Neben einer Senkung der Sterblichkeit, steht die Verbesserung der Lebensqualität im Mittelpunkt dieses neuartigen Verfahrens.

Prof. Dr. Cemil Özcelik, Chefarzt der Klinik für Kardiologie

Was macht diese Methode so besonders? 
Diese nichtchirurgische Therapieform zur Behandlung der Trikuspidalklappen-Insuffizienz steht erst seit Frühjahr 2020 zur Verfügung und ist ausgesprochen sicher und effektiv. Besonders ist es auch, weil wir das weltweit erste minimalinvasive, auf einem Clip basierende Reparatursystem verwenden.

So sieht der Clip aus, der durch die Oberschenkelvene zum Herzen geführt wird.

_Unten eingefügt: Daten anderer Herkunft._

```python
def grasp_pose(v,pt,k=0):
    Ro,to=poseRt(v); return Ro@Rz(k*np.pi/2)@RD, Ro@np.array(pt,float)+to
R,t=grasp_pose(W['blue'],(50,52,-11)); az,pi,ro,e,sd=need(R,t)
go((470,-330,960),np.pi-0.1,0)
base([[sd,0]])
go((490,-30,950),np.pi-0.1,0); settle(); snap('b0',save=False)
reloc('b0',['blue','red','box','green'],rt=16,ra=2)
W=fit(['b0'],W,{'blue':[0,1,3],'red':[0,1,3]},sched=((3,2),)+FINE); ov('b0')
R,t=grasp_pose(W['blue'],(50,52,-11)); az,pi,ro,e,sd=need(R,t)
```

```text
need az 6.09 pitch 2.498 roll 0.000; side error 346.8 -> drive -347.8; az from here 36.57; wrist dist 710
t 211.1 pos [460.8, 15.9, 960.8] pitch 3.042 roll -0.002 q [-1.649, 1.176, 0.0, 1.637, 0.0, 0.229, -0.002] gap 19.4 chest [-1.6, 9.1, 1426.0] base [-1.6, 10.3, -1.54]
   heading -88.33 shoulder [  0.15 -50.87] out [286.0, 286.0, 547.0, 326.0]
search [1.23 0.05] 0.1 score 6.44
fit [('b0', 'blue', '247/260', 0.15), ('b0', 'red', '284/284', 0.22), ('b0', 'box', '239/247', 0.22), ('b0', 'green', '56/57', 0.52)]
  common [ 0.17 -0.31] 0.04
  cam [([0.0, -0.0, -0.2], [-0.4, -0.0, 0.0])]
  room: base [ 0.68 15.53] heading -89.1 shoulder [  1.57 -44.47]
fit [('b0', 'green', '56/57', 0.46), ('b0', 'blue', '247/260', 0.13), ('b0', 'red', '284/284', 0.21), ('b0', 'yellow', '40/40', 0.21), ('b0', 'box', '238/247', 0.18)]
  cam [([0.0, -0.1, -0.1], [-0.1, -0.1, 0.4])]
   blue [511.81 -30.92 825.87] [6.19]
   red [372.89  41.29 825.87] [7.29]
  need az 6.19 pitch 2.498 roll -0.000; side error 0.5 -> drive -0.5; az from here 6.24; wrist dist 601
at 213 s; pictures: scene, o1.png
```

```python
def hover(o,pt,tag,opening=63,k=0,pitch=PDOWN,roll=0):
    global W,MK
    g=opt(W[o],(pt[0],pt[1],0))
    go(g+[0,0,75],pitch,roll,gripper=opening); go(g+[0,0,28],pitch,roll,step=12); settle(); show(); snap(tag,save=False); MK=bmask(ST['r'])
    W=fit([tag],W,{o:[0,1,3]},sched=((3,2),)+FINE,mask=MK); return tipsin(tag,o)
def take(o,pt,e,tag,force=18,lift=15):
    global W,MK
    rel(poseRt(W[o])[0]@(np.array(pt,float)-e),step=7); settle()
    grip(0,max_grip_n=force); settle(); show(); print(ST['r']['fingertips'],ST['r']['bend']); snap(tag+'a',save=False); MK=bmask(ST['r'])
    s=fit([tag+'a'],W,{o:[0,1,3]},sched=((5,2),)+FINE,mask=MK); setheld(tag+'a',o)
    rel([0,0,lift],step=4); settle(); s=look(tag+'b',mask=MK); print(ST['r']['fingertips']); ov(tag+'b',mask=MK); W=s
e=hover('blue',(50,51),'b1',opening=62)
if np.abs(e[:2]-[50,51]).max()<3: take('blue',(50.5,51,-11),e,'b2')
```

Inwiefern profitieren Patienten von dieser neuen Methode? 
Patienten, die unter einer Trikuspidalklappen-Insuffizienz leiden, sind in der Regel älter und von verschiedenen Vorerkrankungen betroffen. Eine Operation am offenen Herzen ist hier oftmals sehr risikoreich. Mit dem kathetergestützten Verfahren wird so ein großer Eingriff überflüssig.
Ganz unmittelbar profitieren Patienten nach Einsatz des Clips davon, dass sie weniger Luftnot haben. Zudem werden Wassereinlagerungen, die zu häufigen Krankenhausaufenthalten führen, vermieden. Neben einer Senkung der Sterblichkeit, steht die Verbesserung der Lebensqualität im Mittelpunkt dieses neuartigen Verfahrens.

Was bedeutet der Einsatz des neuen Verfahrens für die Klinik für Kardiologie? 
Durch den Einsatz dieser Methode erweitern wir unser Portfolio um ein wichtiges Verfahren, das in Deutschland noch nicht flächendeckend angewandt wird. Allein in Berlin gibt es aktuell nur noch eine weitere Klinik, die diese Methode durchführt. 
Auf diese Weise unterstreichen wir unsere hohe Expertise in der Behandlung von verschiedenen Klappenerkrankungen. 


Herzwochen der Deutschen Herzstiftung e.V.: 
Die Herzwochen 2020 stehen unter dem Motto „Das schwache Herz“ und richten sich an Patienten, Angehörige, Ärzte und alle, die sich für das Thema Herzschwäche interessieren. An der jährlichen Aufklärungskampagne vom 1. bis 30. November eines Jahres beteiligen sich Kliniken, niedergelassene Kardiologen, Krankenkassen und Betriebe.